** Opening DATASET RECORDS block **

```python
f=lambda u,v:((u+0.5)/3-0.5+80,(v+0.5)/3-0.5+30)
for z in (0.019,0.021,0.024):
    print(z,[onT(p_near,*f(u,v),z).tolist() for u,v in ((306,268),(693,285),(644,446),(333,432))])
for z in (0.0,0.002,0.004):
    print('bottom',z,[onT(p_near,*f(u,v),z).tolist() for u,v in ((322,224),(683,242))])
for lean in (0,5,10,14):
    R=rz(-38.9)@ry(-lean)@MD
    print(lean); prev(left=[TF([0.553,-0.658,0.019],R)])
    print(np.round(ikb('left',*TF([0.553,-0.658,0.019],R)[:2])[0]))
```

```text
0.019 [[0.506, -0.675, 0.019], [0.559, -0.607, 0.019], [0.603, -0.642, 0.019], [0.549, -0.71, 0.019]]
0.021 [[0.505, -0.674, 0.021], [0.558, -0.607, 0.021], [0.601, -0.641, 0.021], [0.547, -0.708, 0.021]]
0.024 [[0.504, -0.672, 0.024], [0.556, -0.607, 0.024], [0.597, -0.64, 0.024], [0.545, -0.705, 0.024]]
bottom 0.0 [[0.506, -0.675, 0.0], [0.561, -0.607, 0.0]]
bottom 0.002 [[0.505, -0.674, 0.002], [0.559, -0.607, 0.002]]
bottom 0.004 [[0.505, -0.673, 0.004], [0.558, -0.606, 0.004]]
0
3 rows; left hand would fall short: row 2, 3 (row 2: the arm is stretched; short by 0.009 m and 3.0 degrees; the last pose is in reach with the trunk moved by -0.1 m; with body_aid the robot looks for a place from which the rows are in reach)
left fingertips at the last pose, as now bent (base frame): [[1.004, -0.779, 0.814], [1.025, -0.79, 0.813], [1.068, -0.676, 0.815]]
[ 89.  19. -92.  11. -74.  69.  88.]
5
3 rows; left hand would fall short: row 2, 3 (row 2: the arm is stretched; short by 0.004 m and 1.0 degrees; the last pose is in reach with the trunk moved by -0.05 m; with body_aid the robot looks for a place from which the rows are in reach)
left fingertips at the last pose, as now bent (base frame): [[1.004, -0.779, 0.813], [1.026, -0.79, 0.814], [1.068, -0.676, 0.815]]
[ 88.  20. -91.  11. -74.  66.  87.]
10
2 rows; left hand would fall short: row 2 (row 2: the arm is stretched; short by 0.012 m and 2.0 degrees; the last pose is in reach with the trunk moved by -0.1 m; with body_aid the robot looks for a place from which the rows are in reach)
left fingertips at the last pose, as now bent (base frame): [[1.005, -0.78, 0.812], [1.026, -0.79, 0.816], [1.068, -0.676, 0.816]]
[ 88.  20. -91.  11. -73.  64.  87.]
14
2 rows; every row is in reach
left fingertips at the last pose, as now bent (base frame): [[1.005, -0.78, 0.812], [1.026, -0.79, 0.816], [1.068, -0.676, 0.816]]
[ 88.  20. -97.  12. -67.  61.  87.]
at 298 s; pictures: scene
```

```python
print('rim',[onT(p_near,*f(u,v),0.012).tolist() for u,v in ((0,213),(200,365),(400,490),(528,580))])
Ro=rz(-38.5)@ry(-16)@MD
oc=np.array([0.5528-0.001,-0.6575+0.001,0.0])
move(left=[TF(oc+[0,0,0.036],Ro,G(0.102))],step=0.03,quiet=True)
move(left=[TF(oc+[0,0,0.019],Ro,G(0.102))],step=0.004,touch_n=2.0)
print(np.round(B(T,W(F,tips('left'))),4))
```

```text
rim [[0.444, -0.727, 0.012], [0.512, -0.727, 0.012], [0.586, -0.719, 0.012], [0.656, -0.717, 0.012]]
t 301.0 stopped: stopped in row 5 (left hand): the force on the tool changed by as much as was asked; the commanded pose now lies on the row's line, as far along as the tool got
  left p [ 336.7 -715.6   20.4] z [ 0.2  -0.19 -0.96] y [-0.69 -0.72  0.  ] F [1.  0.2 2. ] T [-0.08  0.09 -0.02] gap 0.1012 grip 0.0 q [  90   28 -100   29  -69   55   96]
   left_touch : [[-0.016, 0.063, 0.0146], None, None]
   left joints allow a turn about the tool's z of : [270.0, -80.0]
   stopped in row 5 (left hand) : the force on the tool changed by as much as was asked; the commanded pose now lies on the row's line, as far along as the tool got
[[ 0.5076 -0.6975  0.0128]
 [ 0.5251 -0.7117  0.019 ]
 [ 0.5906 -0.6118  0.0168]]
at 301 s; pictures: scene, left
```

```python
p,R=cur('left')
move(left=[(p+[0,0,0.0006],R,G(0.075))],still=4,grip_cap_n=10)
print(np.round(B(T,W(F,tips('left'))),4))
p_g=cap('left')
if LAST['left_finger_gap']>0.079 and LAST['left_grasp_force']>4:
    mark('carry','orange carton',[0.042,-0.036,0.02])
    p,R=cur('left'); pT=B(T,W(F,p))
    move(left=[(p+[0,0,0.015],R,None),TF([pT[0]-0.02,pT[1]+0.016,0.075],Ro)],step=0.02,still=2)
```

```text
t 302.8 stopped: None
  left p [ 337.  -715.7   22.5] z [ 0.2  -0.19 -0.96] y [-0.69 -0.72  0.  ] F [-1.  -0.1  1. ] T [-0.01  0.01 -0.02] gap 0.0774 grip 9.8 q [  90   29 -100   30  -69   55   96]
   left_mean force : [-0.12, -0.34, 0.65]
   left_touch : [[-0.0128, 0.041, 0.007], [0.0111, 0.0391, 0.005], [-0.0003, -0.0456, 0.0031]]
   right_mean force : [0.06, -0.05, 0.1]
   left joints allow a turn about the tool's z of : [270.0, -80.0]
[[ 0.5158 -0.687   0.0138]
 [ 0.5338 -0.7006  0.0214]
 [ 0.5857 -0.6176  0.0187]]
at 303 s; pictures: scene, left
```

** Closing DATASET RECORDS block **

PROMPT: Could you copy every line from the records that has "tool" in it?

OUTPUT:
t 301.0 stopped: stopped in row 5 (left hand): the force on the tool changed by as much as was asked; the commanded pose now lies on the row's line, as far along as the tool got
   left joints allow a turn about the tool's z of : [270.0, -80.0]
   stopped in row 5 (left hand) : the force on the tool changed by as much as was asked; the commanded pose now lies on the row's line, as far along as the tool got
   left joints allow a turn about the tool's z of : [270.0, -80.0]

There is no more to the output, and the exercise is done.